SDN is an architectural pattern, not a specific technology. The core idea: separate the control plane (deciding where traffic goes) from the data plane (actually forwarding packets). A centralized controller programs many switches at once, instead of each switch making independent decisions.

In the context of Proxmox SDN:

Proxmox SDN is a cluster-wide management layer built on top of Linux bridges or OVS. It introduces:

• Zones: define what kind of network a group of VNets uses (Simple, VLAN, VXLAN, EVPN).
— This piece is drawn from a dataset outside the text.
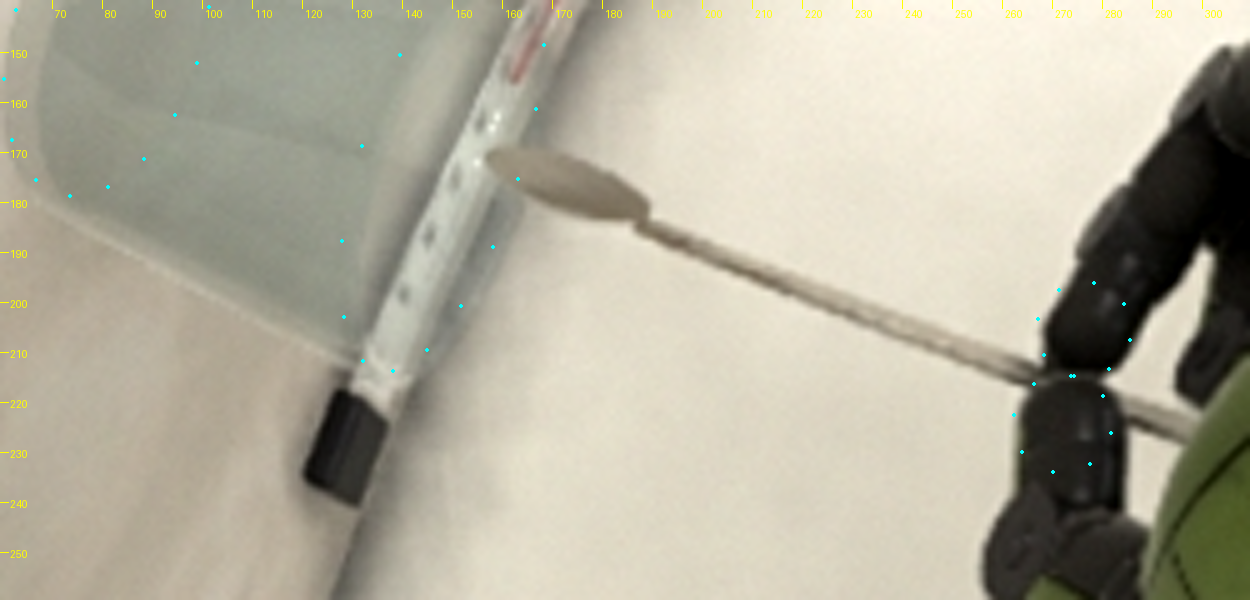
A zone maps to a forwarding technology.
• VNets: named virtual networks within a zone. Proxmox generates a Linux bridge named after the VNet on every cluster node.
• Subnets: IP ranges and DHCP/DNS config attached to a VNet.
• EVPN / BGP integration: for multi-node L3 routing, Proxmox SDN delegates to FRR (the same daemon used in Exercise 4).

  Proxmox SDN (management)
       |
  Zone: VXLAN  ──→  creates VXLAN tunnels between nodes
  Zone: Simple ──→  creates plain Linux bridges
  Zone: EVPN   ──→  creates OVS + FRR for L3 routing
       |
  VNet: "lab" ──→  generates bridge "lab" on each node

Broader SDN (outside Proxmox): In Kubernetes, the CNI plugin is your SDN. Cilium's control plane programs eBPF maps (data plane) for pod routing — the same separation of control and data plane that OpenFlow introduced for physical switches.
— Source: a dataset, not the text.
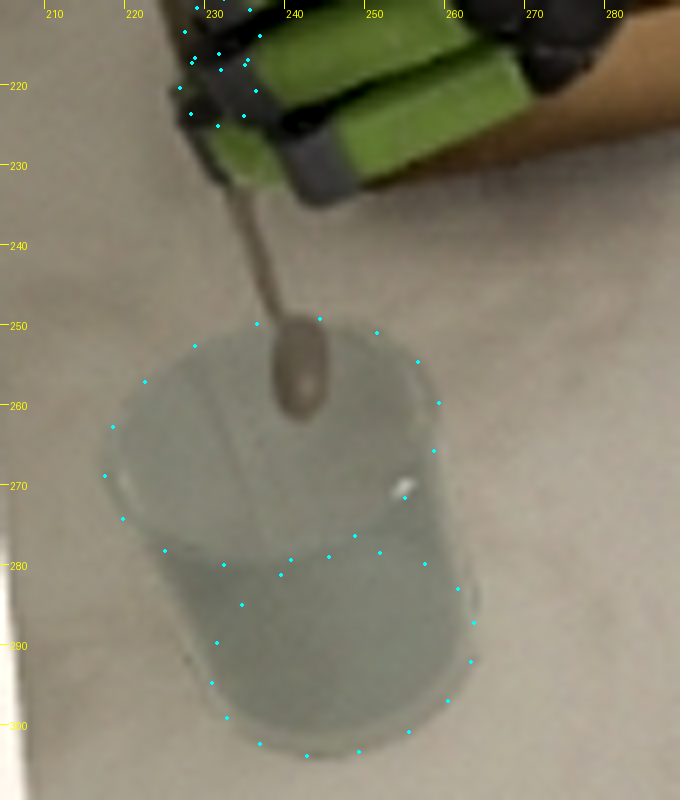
When to use Proxmox SDN: When managing multiple Proxmox nodes and you want consistent, declarative network definitions across the cluster without editing /etc/network/interfaces on each node by hand.

How They Relate

Linux Bridge  ──  simple, kernel-native, single-host L2
     ↓ adds programmability
Open vSwitch  ──  flow tables, VXLAN tunnels, port mirroring
     ↓ adds lifecycle management
Proxmox SDN   ──  declarative zones/VNets, cluster-wide, FRR for L3
     ↓ adds workload identity
Kubernetes CNI  ──  Cilium/Calico: pod-level policy, BGP, eBPF

Each layer is a superset of the one above it in complexity. Start with Linux Bridge; reach for OVS when you need programmability or VXLAN; use Proxmox SDN when managing a cluster; and understand all three before reasoning about CNI plugins.